= Cyprus v Turkey =

Concerning Turkish Invasion of Cyprus

Cyprus v. Turkey (IV) (2001) (No. 25781/94) is a case raised by Cyprus against Turkey in 1994 and decided on merits by the Grand Chamber of the European Court of Human Rights in 2001. It concerns the situation existing in Northern Cyprus after 1974 Turkish invasion of Cyprus and the de facto separation of the Mediterranean island.

==Judgment==

On the accountability, the Court held, by sixteen votes to one, referring to its Loizidou v. Turkey judgment, that the facts, which were complained of, fell within the jurisdiction of Turkey and therefore entailed Turkey's responsibility.

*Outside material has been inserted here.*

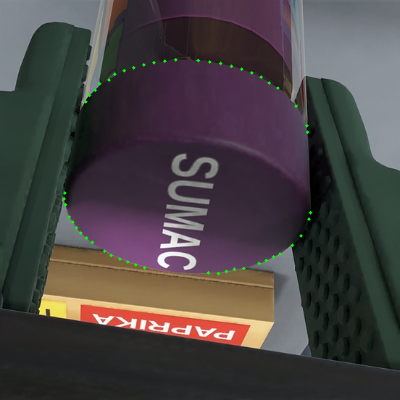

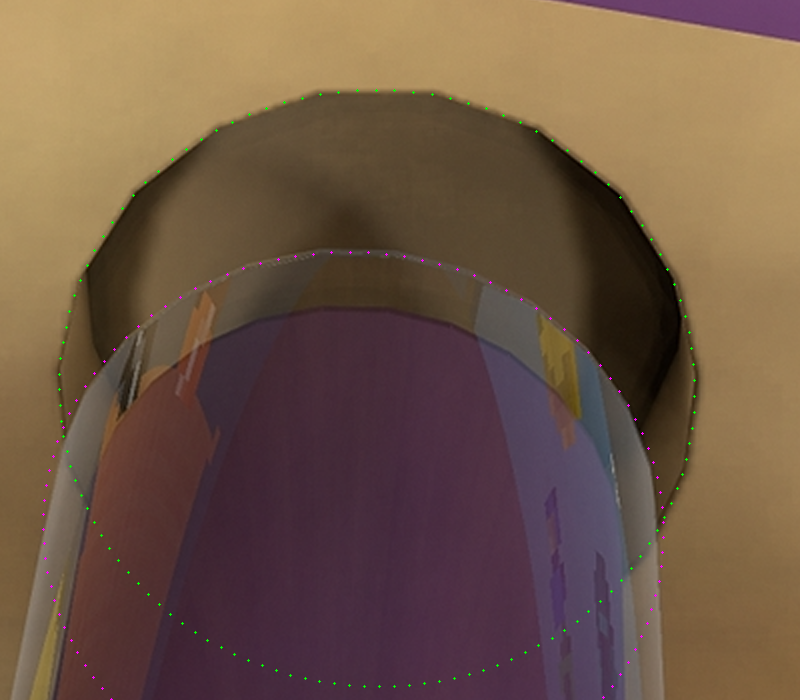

On the merits, the Court held with differing divisions of votes (in most cases either unanimously or by 16 votes to 1):
- that there had been 14 violations of the European Convention on Human Rights by Turkey:
  - Violations of Articles 3 and 5 concerning Greek-Cypriot missing persons and their relatives;
  - Violations of Articles 8, 13 and P1-1 concerning home and property of displaced Greek-Cypriots;
  - Violations of Articles 3, 8, 9, 10, 13, P1-1 and P1-2 concerning living conditions of Greek-Cypriots in Karpas region of northern Cyprus;
  - Violation of Article 6, concerning rights of Turkish Cypriots living in northern Cyprus;
- that there had been no violation concerning part of complaints, including all those raised under Articles 4, 11 and 14, and
- that it was not necessary to consider some complaints, including those under Article P1-3.

Deciding on possible awarding compensation was postponed and the judgment on this issue was adopted on 12 May 2014, ordering Turkey to pay €90,000,000 to Cyprus.

==Separate opinions==
Judges Palm (Sweden), Costa (France), Jungwiert (Czech Republic), Pantiru (Moldova), Levits (Latvia), Kovler (Russia), Fuad (Turkey) and Marcus-Helmons (Cyprus) expressed partly dissenting opinions to the judgment on the merits.

15 judges have expressed five concurring or dissenting opinions on the judgment on just satisfaction.